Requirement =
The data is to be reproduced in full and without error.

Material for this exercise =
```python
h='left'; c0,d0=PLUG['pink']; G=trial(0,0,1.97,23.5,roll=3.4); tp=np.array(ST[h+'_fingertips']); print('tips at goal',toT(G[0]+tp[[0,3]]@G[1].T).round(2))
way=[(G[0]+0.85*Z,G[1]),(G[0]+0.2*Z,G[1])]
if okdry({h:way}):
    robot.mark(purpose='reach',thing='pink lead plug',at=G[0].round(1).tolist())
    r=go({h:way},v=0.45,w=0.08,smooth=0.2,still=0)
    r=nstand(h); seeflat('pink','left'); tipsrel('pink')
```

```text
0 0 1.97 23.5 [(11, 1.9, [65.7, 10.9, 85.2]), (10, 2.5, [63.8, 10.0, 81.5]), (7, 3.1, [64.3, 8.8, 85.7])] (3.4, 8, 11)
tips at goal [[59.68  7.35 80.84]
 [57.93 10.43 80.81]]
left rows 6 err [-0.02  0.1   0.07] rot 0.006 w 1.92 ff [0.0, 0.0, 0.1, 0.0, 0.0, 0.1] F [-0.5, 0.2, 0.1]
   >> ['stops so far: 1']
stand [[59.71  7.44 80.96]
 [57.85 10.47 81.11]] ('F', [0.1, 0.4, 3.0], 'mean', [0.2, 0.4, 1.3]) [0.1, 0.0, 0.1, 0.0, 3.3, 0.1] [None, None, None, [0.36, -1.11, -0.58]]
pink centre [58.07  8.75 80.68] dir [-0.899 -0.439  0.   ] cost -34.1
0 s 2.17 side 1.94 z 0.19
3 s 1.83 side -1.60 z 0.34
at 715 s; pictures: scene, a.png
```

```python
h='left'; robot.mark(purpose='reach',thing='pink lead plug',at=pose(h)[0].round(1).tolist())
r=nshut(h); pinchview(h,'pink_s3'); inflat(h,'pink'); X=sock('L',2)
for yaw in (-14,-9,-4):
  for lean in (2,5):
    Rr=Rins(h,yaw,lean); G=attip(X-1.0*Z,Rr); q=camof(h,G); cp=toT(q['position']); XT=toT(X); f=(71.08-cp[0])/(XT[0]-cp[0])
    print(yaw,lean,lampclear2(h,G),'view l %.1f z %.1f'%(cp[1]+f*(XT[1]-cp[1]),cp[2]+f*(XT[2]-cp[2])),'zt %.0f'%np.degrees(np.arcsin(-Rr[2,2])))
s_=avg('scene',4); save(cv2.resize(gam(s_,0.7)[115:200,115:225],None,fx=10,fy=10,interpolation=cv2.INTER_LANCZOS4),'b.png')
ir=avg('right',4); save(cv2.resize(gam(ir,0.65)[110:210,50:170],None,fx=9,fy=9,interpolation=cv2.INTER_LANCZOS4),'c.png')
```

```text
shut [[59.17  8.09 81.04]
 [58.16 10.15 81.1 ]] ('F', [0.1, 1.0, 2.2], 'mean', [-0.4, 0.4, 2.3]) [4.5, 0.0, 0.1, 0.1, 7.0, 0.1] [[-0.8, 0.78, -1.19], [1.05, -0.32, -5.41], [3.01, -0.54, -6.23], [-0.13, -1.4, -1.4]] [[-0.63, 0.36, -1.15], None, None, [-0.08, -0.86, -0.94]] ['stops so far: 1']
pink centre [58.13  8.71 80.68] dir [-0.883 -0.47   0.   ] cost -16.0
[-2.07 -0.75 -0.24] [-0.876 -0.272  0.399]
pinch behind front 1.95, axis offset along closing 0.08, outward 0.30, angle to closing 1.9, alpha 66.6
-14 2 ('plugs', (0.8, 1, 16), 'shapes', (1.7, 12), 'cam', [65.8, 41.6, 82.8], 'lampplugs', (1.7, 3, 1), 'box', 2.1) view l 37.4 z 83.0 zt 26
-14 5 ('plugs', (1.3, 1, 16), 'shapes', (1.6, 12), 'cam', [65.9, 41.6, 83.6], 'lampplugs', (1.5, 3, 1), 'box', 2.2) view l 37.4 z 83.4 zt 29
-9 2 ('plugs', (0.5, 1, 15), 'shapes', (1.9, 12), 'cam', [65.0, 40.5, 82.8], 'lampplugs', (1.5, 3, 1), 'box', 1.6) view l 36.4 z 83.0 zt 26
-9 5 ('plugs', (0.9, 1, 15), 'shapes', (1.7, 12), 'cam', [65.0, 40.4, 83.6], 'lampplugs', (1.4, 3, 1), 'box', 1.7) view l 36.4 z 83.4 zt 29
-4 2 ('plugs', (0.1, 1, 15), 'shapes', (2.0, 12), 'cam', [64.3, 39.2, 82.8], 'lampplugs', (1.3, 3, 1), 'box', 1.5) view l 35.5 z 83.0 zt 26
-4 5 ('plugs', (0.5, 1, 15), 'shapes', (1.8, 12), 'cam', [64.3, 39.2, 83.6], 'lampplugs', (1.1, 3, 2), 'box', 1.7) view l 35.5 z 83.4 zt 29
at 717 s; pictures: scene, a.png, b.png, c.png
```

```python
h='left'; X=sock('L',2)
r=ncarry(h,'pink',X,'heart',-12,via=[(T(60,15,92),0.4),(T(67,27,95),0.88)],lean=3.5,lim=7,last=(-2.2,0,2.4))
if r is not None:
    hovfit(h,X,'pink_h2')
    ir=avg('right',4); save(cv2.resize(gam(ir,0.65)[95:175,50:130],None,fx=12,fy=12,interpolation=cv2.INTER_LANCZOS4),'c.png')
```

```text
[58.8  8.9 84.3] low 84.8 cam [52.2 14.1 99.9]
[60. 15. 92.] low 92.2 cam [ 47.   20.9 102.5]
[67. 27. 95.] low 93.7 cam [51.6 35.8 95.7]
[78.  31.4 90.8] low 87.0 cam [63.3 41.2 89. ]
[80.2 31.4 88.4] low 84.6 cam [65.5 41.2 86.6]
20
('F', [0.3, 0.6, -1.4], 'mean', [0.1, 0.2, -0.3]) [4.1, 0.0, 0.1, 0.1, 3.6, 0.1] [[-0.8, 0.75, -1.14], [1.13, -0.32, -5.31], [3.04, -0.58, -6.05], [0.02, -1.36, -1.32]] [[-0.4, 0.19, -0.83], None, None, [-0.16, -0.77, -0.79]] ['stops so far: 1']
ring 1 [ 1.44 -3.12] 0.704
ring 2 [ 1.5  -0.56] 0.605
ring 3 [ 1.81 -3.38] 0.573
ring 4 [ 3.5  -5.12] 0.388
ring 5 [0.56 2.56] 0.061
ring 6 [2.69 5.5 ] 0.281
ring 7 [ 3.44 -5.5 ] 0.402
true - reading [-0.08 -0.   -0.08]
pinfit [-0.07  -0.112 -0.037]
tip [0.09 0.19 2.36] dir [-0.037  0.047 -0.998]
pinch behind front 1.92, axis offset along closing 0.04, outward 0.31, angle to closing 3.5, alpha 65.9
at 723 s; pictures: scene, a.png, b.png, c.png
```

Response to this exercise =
```python
h='left'; c0,d0=PLUG['pink']; G=trial(0,0,1.97,23.5,roll=3.4); tp=np.array(ST[h+'_fingertips']); print('tips at goal',toT(G[0]+tp[[0,3]]@G[1].T).round(2))
way=[(G[0]+0.85*Z,G[1]),(G[0]+0.2*Z,G[1])]
if okdry({h:way}):
    robot.mark(purpose='reach',thing='pink lead plug',at=G[0].round(1).tolist())
    r=go({h:way},v=0.45,w=0.08,smooth=0.2,still=0)
    r=nstand(h); seeflat('pink','left'); tipsrel('pink')
```

```text
0 0 1.97 23.5 [(11, 1.9, [65.7, 10.9, 85.2]), (10, 2.5, [63.8, 10.0, 81.5]), (7, 3.1, [64.3, 8.8, 85.7])] (3.4, 8, 11)
tips at goal [[59.68  7.35 80.84]
 [57.93 10.43 80.81]]
left rows 6 err [-0.02  0.1   0.07] rot 0.006 w 1.92 ff [0.0, 0.0, 0.1, 0.0, 0.0, 0.1] F [-0.5, 0.2, 0.1]
   >> ['stops so far: 1']
stand [[59.71  7.44 80.96]
 [57.85 10.47 81.11]] ('F', [0.1, 0.4, 3.0], 'mean', [0.2, 0.4, 1.3]) [0.1, 0.0, 0.1, 0.0, 3.3, 0.1] [None, None, None, [0.36, -1.11, -0.58]]
pink centre [58.07  8.75 80.68] dir [-0.899 -0.439  0.   ] cost -34.1
0 s 2.17 side 1.94 z 0.19
3 s 1.83 side -1.60 z 0.34
at 715 s; pictures: scene, a.png
```

```python
h='left'; robot.mark(purpose='reach',thing='pink lead plug',at=pose(h)[0].round(1).tolist())
r=nshut(h); pinchview(h,'pink_s3'); inflat(h,'pink'); X=sock('L',2)
for yaw in (-14,-9,-4):
  for lean in (2,5):
    Rr=Rins(h,yaw,lean); G=attip(X-1.0*Z,Rr); q=camof(h,G); cp=toT(q['position']); XT=toT(X); f=(71.08-cp[0])/(XT[0]-cp[0])
    print(yaw,lean,lampclear2(h,G),'view l %.1f z %.1f'%(cp[1]+f*(XT[1]-cp[1]),cp[2]+f*(XT[2]-cp[2])),'zt %.0f'%np.degrees(np.arcsin(-Rr[2,2])))
s_=avg('scene',4); save(cv2.resize(gam(s_,0.7)[115:200,115:225],None,fx=10,fy=10,interpolation=cv2.INTER_LANCZOS4),'b.png')
ir=avg('right',4); save(cv2.resize(gam(ir,0.65)[110:210,50:170],None,fx=9,fy=9,interpolation=cv2.INTER_LANCZOS4),'c.png')
```

```text
shut [[59.17  8.09 81.04]
 [58.16 10.15 81.1 ]] ('F', [0.1, 1.0, 2.2], 'mean', [-0.4, 0.4, 2.3]) [4.5, 0.0, 0.1, 0.1, 7.0, 0.1] [[-0.8, 0.78, -1.19], [1.05, -0.32, -5.41], [3.01, -0.54, -6.23], [-0.13, -1.4, -1.4]] [[-0.63, 0.36, -1.15], None, None, [-0.08, -0.86, -0.94]] ['stops so far: 1']
pink centre [58.13  8.71 80.68] dir [-0.883 -0.47   0.   ] cost -16.0
[-2.07 -0.75 -0.24] [-0.876 -0.272  0.399]
pinch behind front 1.95, axis offset along closing 0.08, outward 0.30, angle to closing 1.9, alpha 66.6
-14 2 ('plugs', (0.8, 1, 16), 'shapes', (1.7, 12), 'cam', [65.8, 41.6, 82.8], 'lampplugs', (1.7, 3, 1), 'box', 2.1) view l 37.4 z 83.0 zt 26
-14 5 ('plugs', (1.3, 1, 16), 'shapes', (1.6, 12), 'cam', [65.9, 41.6, 83.6], 'lampplugs', (1.5, 3, 1), 'box', 2.2) view l 37.4 z 83.4 zt 29
-9 2 ('plugs', (0.5, 1, 15), 'shapes', (1.9, 12), 'cam', [65.0, 40.5, 82.8], 'lampplugs', (1.5, 3, 1), 'box', 1.6) view l 36.4 z 83.0 zt 26
-9 5 ('plugs', (0.9, 1, 15), 'shapes', (1.7, 12), 'cam', [65.0, 40.4, 83.6], 'lampplugs', (1.4, 3, 1), 'box', 1.7) view l 36.4 z 83.4 zt 29
-4 2 ('plugs', (0.1, 1, 15), 'shapes', (2.0, 12), 'cam', [64.3, 39.2, 82.8], 'lampplugs', (1.3, 3, 1), 'box', 1.5) view l 35.5 z 83.0 zt 26
-4 5 ('plugs', (0.5, 1, 15), 'shapes', (1.8, 12), 'cam', [64.3, 39.2, 83.6], 'lampplugs', (1.1, 3, 2), 'box', 1.7) view l 35.5 z 83.4 zt 29
at 717 s; pictures: scene, a.png, b.png, c.png
```

```python
h='left'; X=sock('L',2)
r=ncarry(h,'pink',X,'heart',-12,via=[(T(60,15,92),0.4),(T(67,27,95),0.88)],lean=3.5,lim=7,last=(-2.2,0,2.4))
if r is not None:
    hovfit(h,X,'pink_h2')
    ir=avg('right',4); save(cv2.resize(gam(ir,0.65)[95:175,50:130],None,fx=12,fy=12,interpolation=cv2.INTER_LANCZOS4),'c.png')
```

```text
[58.8  8.9 84.3] low 84.8 cam [52.2 14.1 99.9]
[60. 15. 92.] low 92.2 cam [ 47.   20.9 102.5]
[67. 27. 95.] low 93.7 cam [51.6 35.8 95.7]
[78.  31.4 90.8] low 87.0 cam [63.3 41.2 89. ]
[80.2 31.4 88.4] low 84.6 cam [65.5 41.2 86.6]
20
('F', [0.3, 0.6, -1.4], 'mean', [0.1, 0.2, -0.3]) [4.1, 0.0, 0.1, 0.1, 3.6, 0.1] [[-0.8, 0.75, -1.14], [1.13, -0.32, -5.31], [3.04, -0.58, -6.05], [0.02, -1.36, -1.32]] [[-0.4, 0.19, -0.83], None, None, [-0.16, -0.77, -0.79]] ['stops so far: 1']
ring 1 [ 1.44 -3.12] 0.704
ring 2 [ 1.5  -0.56] 0.605
ring 3 [ 1.81 -3.38] 0.573
ring 4 [ 3.5  -5.12] 0.388
ring 5 [0.56 2.56] 0.061
ring 6 [2.69 5.5 ] 0.281
ring 7 [ 3.44 -5.5 ] 0.402
true - reading [-0.08 -0.   -0.08]
pinfit [-0.07  -0.112 -0.037]
tip [0.09 0.19 2.36] dir [-0.037  0.047 -0.998]
pinch behind front 1.92, axis offset along closing 0.04, outward 0.31, angle to closing 3.5, alpha 65.9
at 723 s; pictures: scene, a.png, b.png, c.png
```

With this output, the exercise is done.